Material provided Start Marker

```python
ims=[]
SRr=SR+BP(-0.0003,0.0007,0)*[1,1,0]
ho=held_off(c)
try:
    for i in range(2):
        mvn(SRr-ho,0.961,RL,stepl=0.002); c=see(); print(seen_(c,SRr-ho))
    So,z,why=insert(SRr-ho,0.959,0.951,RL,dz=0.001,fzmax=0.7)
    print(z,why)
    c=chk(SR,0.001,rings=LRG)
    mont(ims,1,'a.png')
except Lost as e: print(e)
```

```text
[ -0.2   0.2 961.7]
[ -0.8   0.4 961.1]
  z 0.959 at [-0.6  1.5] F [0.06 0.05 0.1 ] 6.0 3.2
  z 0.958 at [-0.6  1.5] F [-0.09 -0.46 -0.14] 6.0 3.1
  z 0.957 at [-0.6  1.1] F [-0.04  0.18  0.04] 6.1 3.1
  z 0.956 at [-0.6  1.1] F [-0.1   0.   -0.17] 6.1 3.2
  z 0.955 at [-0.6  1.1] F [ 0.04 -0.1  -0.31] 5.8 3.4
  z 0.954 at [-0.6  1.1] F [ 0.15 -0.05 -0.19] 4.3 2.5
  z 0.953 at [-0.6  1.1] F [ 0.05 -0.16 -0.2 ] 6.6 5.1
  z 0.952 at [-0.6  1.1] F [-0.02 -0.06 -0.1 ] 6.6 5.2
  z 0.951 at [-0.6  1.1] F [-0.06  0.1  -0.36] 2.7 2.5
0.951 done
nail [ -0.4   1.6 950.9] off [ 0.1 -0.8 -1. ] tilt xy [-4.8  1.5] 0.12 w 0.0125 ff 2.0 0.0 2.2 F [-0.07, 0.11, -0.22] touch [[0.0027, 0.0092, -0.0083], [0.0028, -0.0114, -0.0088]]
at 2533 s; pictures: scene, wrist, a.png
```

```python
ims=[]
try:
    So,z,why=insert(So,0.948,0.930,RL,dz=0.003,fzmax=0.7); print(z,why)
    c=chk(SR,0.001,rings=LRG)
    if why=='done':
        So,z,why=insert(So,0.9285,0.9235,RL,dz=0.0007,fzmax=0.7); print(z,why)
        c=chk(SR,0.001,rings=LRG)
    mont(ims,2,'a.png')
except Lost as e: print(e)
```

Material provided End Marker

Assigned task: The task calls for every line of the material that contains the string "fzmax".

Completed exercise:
    So,z,why=insert(SRr-ho,0.959,0.951,RL,dz=0.001,fzmax=0.7)
    So,z,why=insert(So,0.948,0.930,RL,dz=0.003,fzmax=0.7); print(z,why)
        So,z,why=insert(So,0.9285,0.9235,RL,dz=0.0007,fzmax=0.7); print(z,why)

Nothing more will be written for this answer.